China reported two additional deaths from COVID-19 as some cities cautiously eased their anti-pandemic measures amid mounting public frustration.

The deaths were reported in Shandong and Sichuan provinces, according to the National Health Commission. No information was given about the age of the victims or whether they had completed their vaccinations.

China, where the virus was first detected in late 2019 in the central city of Wuhan, is the latest major country to try to stop infections entirely through quarantines, lockdowns and mass testing. Concern over the vaccination rate is believed to be a key factor in determining the country’s ruling Communist Party to stick to its rigid strategy.

Although nine out of 10 Chinese are vaccinated, only 66% of those over 80 have received one dose, while 40% have received two, according to the commission. 86% of those over 60 are vaccinated.

Given those numbers, and the fact that relatively few people in the country have developed antibodies from exposure to the virus, some fear millions could die if restrictions were lifted entirely.
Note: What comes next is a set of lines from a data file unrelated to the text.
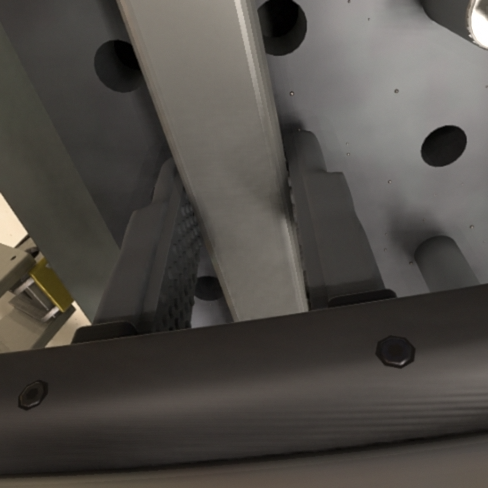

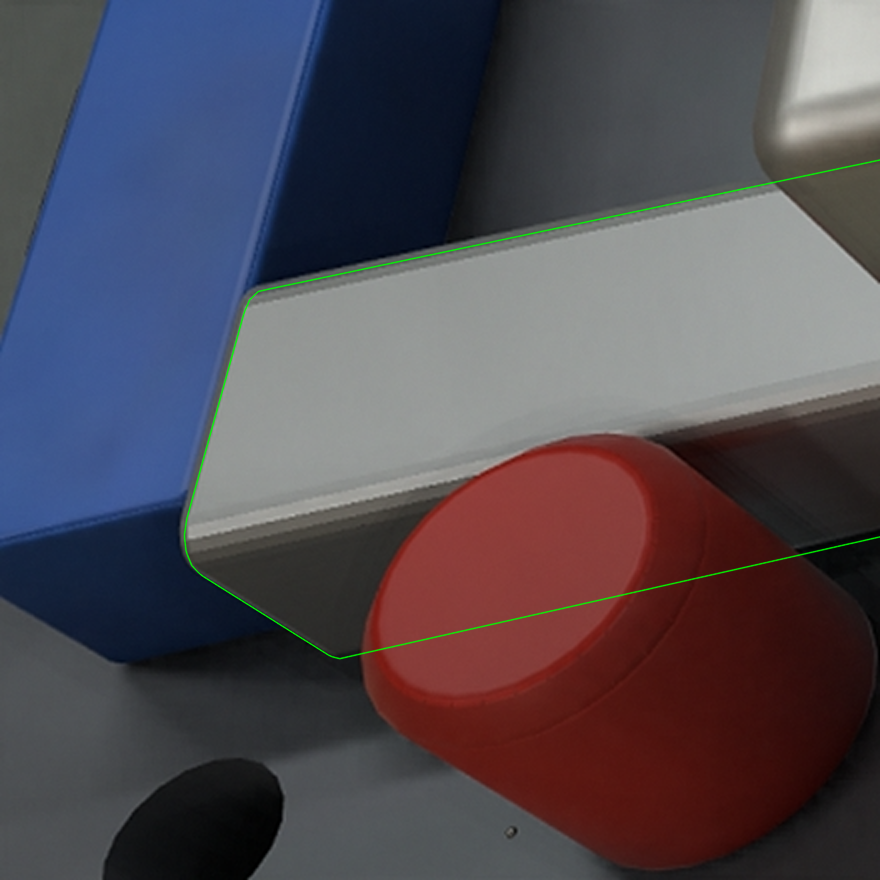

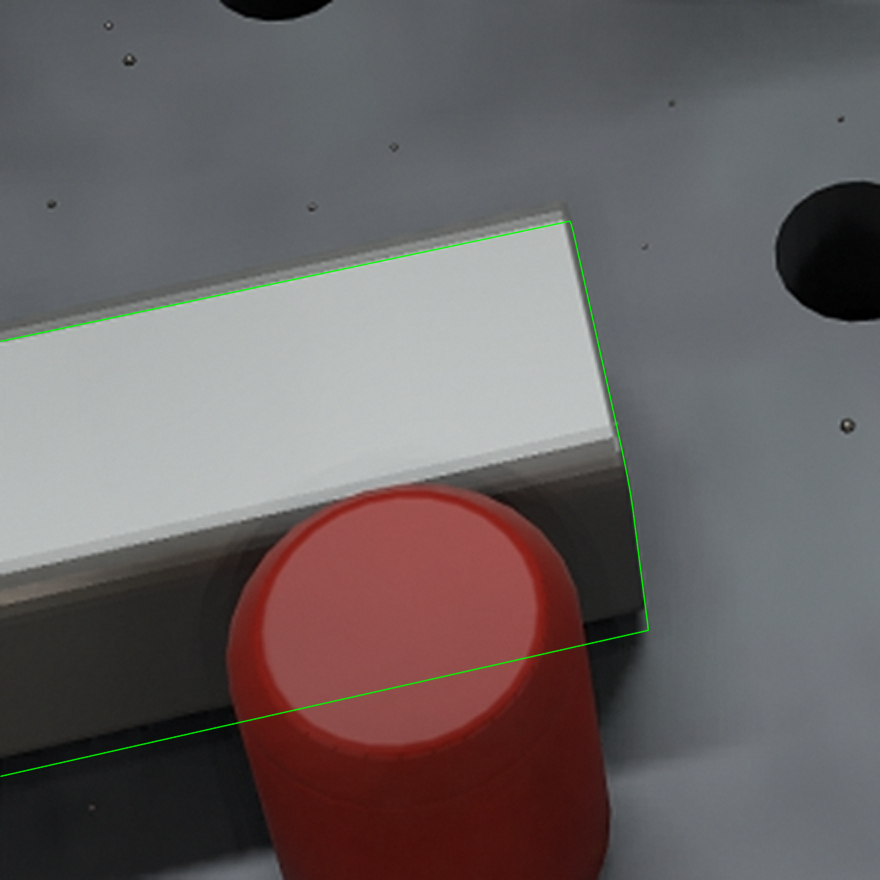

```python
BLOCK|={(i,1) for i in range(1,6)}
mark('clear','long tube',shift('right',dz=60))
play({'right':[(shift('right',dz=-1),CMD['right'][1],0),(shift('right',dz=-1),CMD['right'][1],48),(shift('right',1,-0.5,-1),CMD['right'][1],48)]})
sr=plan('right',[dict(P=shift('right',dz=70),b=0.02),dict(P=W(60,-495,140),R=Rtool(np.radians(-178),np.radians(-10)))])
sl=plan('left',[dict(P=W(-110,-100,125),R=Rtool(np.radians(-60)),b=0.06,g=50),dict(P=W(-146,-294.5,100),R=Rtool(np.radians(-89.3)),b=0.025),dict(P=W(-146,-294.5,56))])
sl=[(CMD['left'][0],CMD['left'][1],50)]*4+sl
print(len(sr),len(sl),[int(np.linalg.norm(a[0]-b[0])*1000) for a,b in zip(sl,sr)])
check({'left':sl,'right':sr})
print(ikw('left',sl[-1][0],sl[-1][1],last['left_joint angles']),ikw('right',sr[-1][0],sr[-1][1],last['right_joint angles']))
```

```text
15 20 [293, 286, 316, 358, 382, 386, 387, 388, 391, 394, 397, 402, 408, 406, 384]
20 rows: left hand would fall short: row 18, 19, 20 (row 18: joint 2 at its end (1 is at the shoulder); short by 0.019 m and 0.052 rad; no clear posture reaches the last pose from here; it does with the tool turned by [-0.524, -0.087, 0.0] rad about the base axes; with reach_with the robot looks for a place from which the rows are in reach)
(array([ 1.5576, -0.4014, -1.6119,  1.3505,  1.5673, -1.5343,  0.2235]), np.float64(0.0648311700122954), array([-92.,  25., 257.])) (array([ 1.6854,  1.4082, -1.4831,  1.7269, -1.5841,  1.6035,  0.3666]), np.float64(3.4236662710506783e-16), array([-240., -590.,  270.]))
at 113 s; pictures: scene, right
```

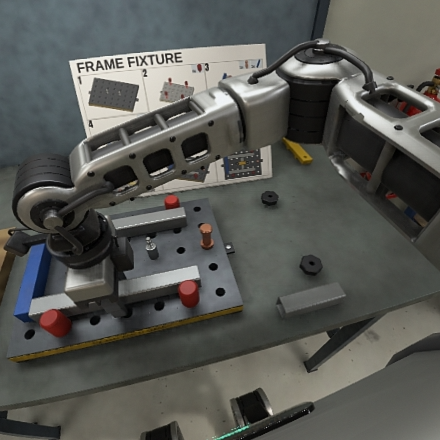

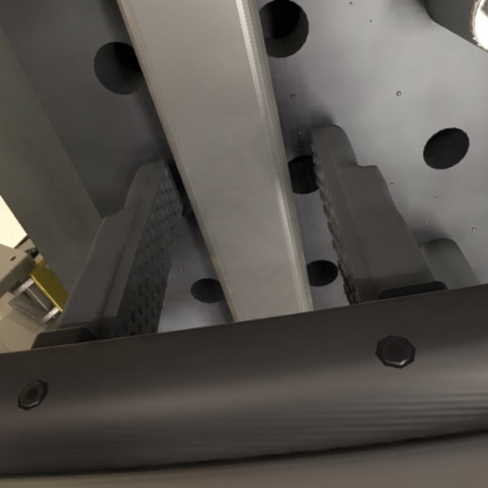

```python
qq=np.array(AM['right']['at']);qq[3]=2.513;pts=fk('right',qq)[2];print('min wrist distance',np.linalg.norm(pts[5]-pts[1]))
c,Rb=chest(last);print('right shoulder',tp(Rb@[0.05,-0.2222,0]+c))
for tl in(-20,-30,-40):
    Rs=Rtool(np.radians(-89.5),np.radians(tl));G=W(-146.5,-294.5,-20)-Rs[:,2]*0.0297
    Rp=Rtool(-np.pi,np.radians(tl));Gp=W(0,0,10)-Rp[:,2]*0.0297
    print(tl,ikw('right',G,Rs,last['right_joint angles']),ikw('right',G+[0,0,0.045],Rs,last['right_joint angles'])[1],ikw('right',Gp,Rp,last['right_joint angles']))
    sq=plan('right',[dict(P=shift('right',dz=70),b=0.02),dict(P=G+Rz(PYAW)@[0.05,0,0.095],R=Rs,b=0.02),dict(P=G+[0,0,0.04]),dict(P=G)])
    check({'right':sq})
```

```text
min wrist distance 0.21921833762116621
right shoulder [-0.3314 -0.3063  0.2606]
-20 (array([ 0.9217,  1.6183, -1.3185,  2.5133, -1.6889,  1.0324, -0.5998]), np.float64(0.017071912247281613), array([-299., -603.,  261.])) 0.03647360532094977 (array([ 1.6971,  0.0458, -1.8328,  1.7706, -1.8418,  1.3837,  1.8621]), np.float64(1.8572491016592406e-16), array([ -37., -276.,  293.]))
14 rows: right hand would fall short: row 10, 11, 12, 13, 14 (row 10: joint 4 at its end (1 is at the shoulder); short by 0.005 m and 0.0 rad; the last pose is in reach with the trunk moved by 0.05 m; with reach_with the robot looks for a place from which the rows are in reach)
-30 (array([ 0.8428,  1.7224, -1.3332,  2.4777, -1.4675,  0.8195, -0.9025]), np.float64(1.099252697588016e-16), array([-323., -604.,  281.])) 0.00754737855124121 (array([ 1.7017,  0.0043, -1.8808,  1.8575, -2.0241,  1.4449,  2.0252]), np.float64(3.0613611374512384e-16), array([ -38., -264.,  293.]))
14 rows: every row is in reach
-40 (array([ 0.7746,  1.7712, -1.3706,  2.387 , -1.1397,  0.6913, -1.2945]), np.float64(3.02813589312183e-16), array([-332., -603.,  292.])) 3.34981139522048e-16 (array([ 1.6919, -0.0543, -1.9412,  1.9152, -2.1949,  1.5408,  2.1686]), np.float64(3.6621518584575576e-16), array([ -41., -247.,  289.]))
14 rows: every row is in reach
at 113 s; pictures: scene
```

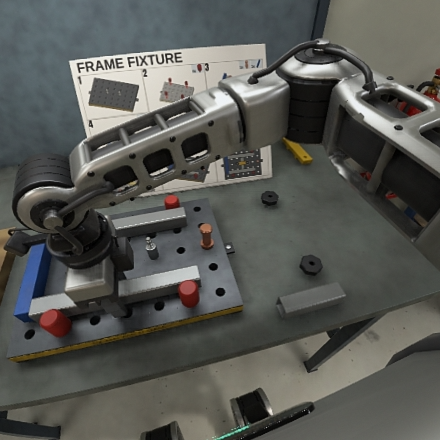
However, the signs of discontent seem to have caused the authorities to lift some of the harshest measures, although they affirm that the “zero COVID” strategy, which aims to isolate all positives, is still in place.
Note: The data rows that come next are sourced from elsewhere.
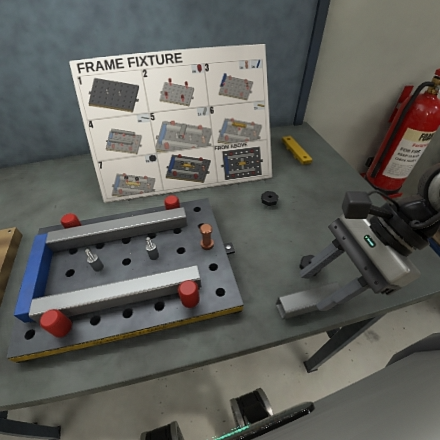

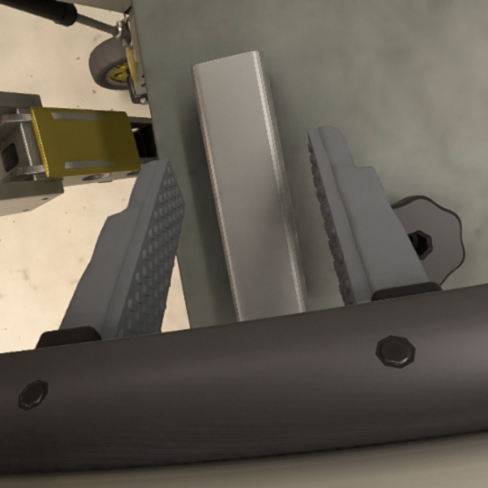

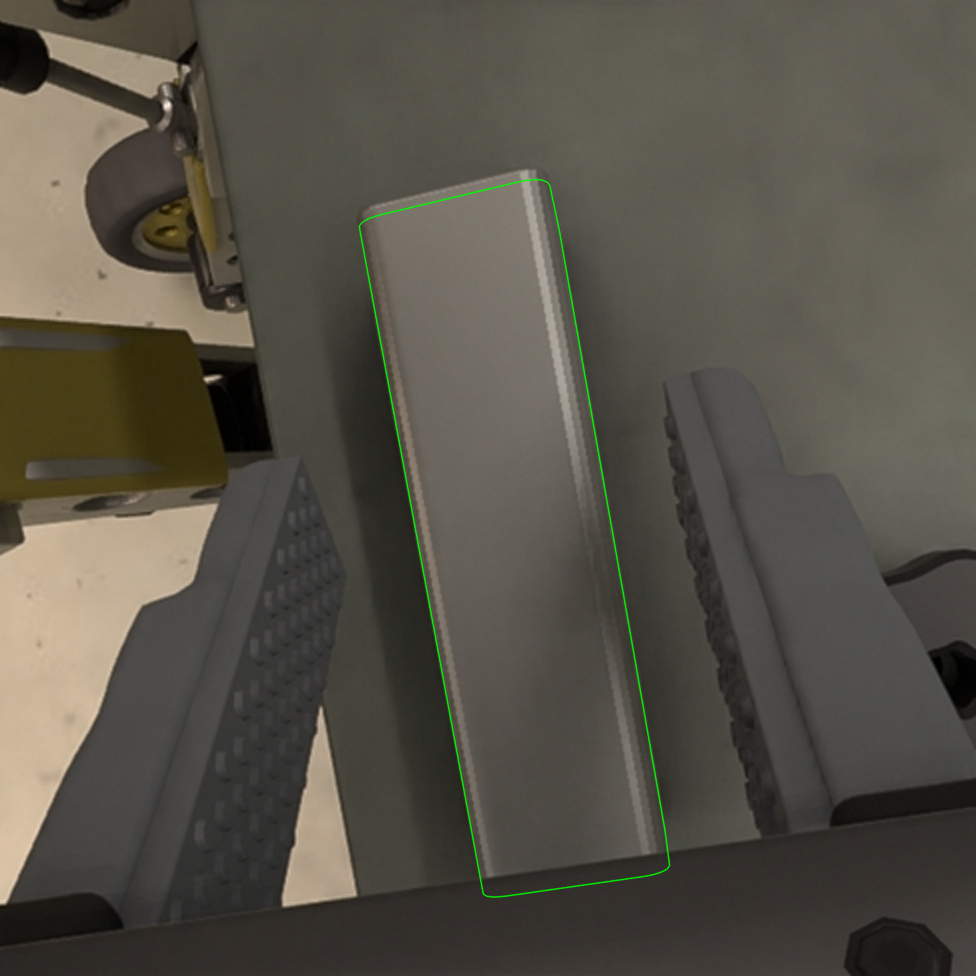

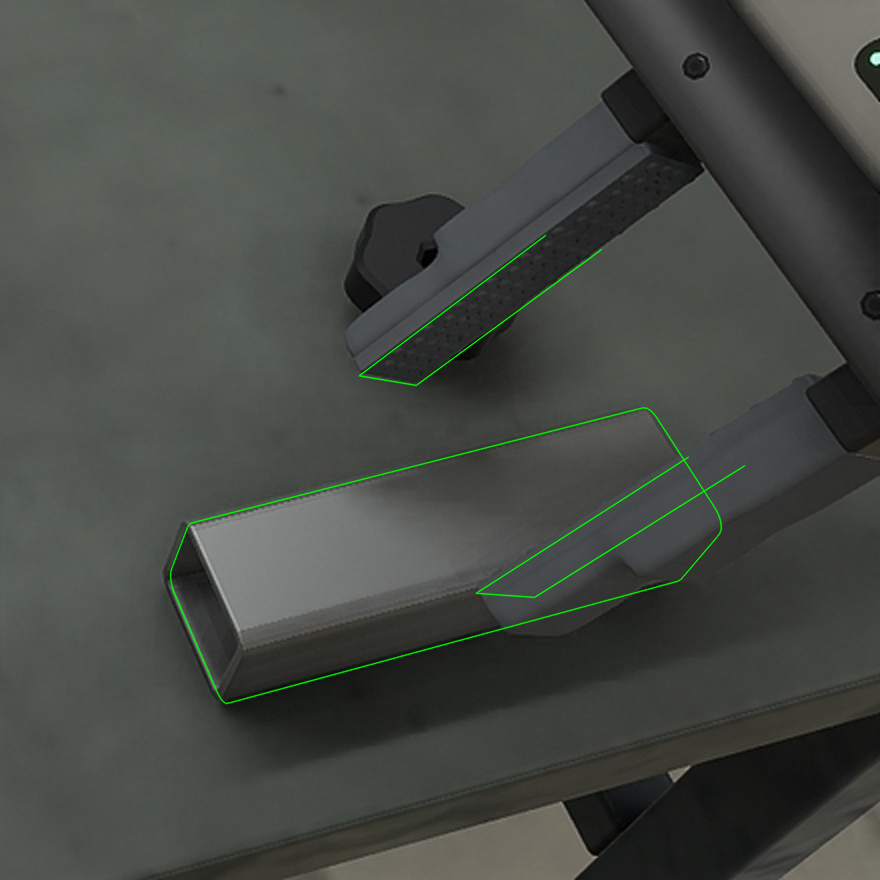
Beijing and other Chinese cities have announced that for the first time in months, passengers will be able to board buses and subways even if they don’t have a recent negative.

The slight relaxation of diagnostic testing requirements coincides with daily infection numbers near record highs, and after protests across the country by people frustrated by the rigid application of the rules against the virus, which enter their fourth year, while the rest of the world has reopened.